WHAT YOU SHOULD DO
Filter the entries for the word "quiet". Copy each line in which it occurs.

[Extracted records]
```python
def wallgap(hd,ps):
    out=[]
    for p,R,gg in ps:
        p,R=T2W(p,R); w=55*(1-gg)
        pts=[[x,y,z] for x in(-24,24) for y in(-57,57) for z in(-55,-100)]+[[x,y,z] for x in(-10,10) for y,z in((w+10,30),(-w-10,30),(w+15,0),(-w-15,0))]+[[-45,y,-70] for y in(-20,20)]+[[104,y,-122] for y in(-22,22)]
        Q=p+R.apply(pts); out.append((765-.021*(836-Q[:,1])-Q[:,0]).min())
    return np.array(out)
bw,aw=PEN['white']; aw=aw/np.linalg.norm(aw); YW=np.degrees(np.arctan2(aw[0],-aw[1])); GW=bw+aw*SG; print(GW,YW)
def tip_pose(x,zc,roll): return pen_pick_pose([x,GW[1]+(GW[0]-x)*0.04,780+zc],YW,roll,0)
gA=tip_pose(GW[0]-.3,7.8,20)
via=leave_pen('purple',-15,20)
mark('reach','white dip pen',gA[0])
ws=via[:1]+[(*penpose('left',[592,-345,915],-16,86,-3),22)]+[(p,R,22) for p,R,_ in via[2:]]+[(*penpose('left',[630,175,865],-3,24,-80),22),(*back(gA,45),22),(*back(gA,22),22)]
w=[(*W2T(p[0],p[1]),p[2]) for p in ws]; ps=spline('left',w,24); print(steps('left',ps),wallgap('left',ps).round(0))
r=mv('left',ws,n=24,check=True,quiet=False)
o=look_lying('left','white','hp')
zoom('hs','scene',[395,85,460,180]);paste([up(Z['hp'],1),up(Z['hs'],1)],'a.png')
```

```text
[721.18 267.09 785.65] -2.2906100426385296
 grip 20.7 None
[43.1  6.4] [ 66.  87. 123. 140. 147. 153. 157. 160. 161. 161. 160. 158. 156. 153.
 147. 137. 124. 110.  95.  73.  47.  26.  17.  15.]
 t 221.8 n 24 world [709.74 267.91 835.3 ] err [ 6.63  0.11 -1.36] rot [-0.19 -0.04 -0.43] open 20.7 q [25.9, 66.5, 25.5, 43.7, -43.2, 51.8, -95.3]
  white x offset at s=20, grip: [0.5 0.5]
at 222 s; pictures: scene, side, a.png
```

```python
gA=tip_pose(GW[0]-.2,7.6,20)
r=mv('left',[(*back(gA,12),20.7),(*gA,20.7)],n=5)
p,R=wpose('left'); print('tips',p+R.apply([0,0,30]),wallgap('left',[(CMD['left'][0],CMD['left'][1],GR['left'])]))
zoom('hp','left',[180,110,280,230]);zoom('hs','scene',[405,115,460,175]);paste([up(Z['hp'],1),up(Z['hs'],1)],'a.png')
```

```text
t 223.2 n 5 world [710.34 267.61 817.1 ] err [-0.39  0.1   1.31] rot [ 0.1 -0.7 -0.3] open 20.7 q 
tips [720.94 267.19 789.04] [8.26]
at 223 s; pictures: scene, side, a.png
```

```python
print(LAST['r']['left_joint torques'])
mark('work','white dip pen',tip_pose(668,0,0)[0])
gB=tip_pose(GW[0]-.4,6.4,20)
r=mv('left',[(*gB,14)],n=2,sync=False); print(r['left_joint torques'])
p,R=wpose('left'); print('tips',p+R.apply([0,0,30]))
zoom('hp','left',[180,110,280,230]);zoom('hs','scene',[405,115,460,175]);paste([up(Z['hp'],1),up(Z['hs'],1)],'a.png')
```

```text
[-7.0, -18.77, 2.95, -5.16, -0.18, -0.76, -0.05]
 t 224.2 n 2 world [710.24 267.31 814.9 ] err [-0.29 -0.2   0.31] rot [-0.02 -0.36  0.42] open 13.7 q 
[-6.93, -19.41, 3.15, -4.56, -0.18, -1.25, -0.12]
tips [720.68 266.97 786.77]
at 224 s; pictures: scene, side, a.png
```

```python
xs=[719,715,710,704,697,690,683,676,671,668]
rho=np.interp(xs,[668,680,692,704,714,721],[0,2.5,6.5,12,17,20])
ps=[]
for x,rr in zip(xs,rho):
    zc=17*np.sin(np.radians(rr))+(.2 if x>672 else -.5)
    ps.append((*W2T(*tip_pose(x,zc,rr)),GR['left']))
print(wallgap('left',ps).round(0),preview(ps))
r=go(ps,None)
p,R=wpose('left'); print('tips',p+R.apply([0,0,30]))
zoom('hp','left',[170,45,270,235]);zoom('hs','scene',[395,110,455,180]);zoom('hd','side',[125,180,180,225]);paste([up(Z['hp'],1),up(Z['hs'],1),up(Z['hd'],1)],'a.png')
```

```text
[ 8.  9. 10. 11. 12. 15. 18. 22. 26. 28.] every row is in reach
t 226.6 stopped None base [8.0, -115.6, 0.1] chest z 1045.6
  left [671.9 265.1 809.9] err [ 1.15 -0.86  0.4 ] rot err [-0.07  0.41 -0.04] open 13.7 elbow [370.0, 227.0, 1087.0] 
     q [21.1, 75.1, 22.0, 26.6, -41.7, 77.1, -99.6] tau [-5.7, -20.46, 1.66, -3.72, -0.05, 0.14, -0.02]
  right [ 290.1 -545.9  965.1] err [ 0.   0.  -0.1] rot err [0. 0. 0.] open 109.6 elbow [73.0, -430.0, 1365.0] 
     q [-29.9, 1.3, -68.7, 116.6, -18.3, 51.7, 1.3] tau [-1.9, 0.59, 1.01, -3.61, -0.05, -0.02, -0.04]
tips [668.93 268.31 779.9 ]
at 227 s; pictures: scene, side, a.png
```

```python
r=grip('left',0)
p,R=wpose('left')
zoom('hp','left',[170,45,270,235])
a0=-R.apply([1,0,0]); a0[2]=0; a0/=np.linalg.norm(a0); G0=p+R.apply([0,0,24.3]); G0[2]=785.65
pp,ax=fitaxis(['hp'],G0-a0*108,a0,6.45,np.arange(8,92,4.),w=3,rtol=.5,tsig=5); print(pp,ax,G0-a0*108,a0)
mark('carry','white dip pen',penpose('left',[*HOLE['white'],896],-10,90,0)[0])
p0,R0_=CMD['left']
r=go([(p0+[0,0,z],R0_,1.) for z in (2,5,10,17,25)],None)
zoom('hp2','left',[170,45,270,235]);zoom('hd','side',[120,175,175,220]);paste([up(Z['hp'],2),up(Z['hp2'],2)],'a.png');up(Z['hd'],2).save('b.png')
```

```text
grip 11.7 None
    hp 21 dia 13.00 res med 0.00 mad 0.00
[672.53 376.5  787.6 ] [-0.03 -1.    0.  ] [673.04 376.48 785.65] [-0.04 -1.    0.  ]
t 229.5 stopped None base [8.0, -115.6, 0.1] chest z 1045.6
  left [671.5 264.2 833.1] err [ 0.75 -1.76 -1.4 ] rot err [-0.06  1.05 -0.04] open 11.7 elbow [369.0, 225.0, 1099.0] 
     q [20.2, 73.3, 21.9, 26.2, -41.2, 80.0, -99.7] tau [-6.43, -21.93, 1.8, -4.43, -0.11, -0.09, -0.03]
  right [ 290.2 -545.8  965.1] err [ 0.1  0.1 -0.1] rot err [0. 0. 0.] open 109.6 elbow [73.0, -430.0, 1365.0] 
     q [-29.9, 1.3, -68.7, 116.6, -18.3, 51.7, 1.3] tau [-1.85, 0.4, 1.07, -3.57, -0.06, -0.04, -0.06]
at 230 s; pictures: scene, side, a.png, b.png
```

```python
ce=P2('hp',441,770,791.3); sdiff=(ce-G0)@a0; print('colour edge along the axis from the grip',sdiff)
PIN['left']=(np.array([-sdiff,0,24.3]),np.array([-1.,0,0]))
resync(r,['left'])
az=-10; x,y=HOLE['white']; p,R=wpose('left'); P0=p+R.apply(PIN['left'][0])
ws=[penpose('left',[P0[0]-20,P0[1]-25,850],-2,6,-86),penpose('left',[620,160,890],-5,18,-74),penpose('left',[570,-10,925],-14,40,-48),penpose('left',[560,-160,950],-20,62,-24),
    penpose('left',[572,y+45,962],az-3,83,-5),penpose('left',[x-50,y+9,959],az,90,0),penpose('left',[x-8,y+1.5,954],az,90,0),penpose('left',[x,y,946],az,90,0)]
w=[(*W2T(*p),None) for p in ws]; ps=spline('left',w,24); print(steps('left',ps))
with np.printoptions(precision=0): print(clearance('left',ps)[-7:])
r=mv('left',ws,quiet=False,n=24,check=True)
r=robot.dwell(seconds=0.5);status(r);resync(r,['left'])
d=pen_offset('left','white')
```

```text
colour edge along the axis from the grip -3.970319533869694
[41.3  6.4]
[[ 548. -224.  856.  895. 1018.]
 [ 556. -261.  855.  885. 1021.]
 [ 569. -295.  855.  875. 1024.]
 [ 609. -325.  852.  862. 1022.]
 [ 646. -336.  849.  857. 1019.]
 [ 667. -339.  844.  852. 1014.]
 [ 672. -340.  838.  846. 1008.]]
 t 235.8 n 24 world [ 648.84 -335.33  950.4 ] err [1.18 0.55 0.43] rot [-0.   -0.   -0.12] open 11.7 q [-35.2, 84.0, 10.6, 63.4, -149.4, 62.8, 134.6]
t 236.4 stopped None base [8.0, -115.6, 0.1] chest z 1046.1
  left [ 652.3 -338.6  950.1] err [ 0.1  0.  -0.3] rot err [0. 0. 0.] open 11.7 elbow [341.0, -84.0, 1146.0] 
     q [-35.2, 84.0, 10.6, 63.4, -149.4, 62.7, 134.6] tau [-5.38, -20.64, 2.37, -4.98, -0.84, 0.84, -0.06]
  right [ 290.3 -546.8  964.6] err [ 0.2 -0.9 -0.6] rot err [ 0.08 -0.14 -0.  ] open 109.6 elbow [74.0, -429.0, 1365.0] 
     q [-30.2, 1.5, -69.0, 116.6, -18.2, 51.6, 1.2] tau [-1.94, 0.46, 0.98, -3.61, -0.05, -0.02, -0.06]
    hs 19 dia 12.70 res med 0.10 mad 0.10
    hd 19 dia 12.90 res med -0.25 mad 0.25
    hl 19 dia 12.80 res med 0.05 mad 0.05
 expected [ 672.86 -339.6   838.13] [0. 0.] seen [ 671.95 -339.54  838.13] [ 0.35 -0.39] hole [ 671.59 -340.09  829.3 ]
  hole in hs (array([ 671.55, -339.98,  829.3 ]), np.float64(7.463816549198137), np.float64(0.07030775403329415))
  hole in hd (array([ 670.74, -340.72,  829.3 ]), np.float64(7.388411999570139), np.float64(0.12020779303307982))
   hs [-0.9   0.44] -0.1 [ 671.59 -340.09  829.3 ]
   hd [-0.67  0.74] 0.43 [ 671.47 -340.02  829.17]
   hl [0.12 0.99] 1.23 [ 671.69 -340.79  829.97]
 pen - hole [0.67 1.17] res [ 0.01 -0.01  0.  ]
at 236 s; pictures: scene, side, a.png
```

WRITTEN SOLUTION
r=mv('left',ws,n=24,check=True,quiet=False)
r=mv('left',ws,quiet=False,n=24,check=True)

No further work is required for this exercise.